オイラが音響会社を立ち上げる前、大手の舞台制作会社の手伝いで音響スタッフとして、数か所の公共ホールに出向しておりました。
何回か出入りしている内に、仕事ぶりや技術・知識を気に入ってくださってホールから名指しで発注をいただき、半専属として音響室に就く事になりました。
ある日、ホールに新しい新卒の女性事務員さんが配置され、仕事やスタッフに慣れてお互いの遠慮も薄らいだ頃、休憩時間にたわいもない話をしておりました。
その新しい事務員さんが「私は怖い話が好きで、ホラー映画を好んで見に行く」って事だったので、こんな話をしてあげたんだよ。。
「このホールには有名な話があって、このホールが建設されて1年が過ぎようとしていた頃、そのホールで ある劇団が公演を予定をしていた。
その劇団には看板女優がいて、演技力が素晴らしい上にすごい美貌の持ち主。。
地元以外でも注目を浴びだしていて、噂を聞いた東京の数社の劇団のスカウトが、その女優の実力を観に来るという話も世間の知る事となった。
その事もあって、その女優は更に舞台に命を懸けるように稽古に勤しみ、まるで命を削るように舞台に立つ姿に同胞の劇団員たちですら簡単に声をかける事が出来ないほど気迫に満ちていた。
しかし、本番を目前としたある日、ひとりで稽古を終えてフラフラになりながらホールを出た女優は、やってきたオートバイに気が付かず跳ね飛ばされてしまった。
オートバイの運転手は一瞬躊躇ったがそのまま闇の中に立ち去ってしまった。
そのまま朝まで誰も気が付いてやる事はできず、出社してきたホールの警備員が彼女を見つけた時には もうすでに冷たくなってしまっていた。
看板女優を失った劇団はやむなく公演を中止し、やがて解散する事になってしまい団員たちは散り散りになってしまった。
それ以来、毎年 公演日を予定していた前日の夜、『・・・私の出番はまだ・・・?』と、すすり泣く声と共に舞台上を彷徨う女優の声が聞こえてくるんだ」
・・・この話は咄嗟に思いついたオイラの出まかせの作り話だったんだけど、怖い話が好きだって言ってた事務員さんも、自分の職場の身近な話だと思ったせいか本当の話だと信じて泣き出してしまった。。

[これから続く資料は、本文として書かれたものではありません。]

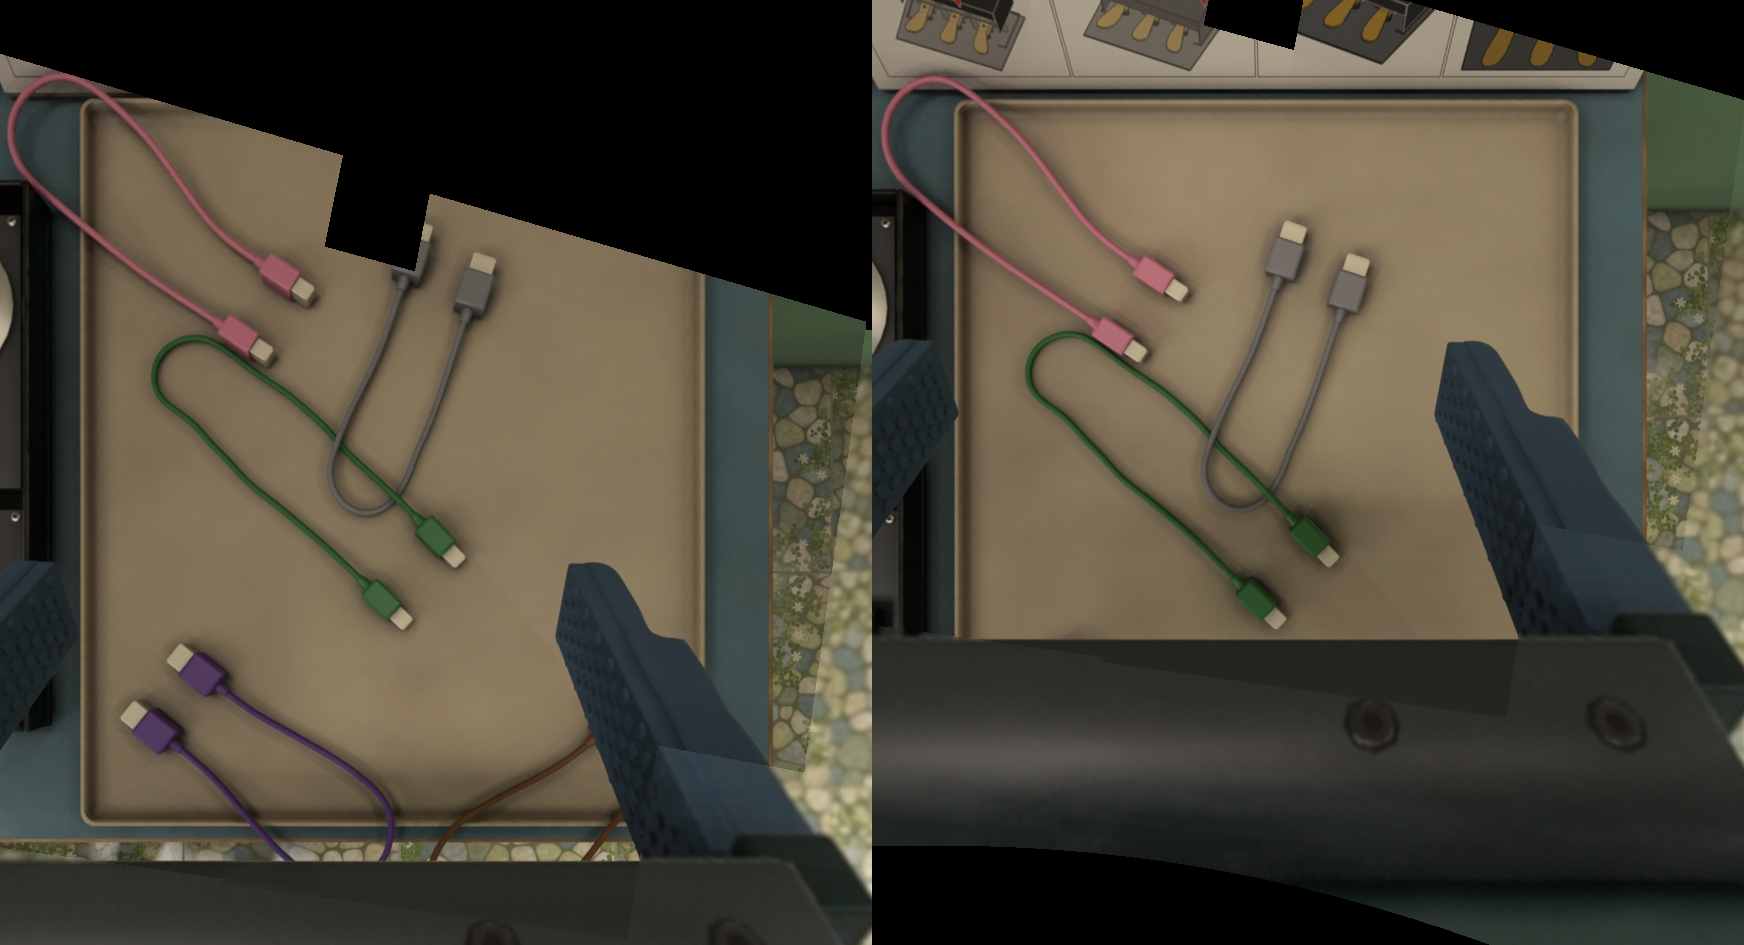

もちろん、すぐにネタバラシはしたんだけどな~。。(笑)
そんな思い出(笑)のあるホールだけど、やがてオイラが独立して離れて行き、20年ほど経った時にコンサートの音響の仕事で懐かしのホールでオペレートをする事になった。
すでにオイラの知ってる人は皆さん退館されていて見知った方はどなたも居られなかった。
挨拶を済ませた後、当時の担当者さんにホールまで案内を頂いた時、人懐こそうな担当者さん(男性)の表情が悪戯っぽい笑顔に変わってこう言った。。
「このホールには有名な話があるんですよ・・ このホールが建って間がない頃、ある劇団の女優が・・・」
あれ??
どこかで聞いたよーな話。。
ネタバラシをしたにも関わらず、設定やデティールが細かくなって具体的な壮大なストーリーになってたよ。。
結局あの事務員さん、話を盛って語り継いでたんだね。。(笑)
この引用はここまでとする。